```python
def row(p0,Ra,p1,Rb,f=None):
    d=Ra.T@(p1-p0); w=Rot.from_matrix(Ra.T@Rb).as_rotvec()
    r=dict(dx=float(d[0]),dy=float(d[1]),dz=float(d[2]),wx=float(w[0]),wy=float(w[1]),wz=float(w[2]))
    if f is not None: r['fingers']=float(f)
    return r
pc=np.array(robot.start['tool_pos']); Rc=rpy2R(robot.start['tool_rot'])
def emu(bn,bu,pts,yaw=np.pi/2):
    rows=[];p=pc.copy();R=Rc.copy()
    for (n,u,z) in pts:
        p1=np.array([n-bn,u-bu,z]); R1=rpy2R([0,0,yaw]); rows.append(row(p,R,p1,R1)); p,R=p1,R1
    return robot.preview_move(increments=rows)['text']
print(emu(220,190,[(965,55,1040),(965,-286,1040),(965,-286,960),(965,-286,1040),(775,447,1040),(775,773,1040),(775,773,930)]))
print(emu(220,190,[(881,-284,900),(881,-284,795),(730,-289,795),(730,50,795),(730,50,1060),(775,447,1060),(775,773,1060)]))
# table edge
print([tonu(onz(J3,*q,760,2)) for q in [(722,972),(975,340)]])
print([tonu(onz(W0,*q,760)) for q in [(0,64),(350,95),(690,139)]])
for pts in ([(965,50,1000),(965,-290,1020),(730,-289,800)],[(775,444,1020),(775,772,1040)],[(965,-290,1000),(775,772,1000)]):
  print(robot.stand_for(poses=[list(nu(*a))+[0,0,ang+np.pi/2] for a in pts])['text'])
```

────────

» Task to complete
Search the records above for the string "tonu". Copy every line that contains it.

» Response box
print([tonu(onz(J3,*q,760,2)) for q in [(722,972),(975,340)]])
print([tonu(onz(W0,*q,760)) for q in [(0,64),(350,95),(690,139)]])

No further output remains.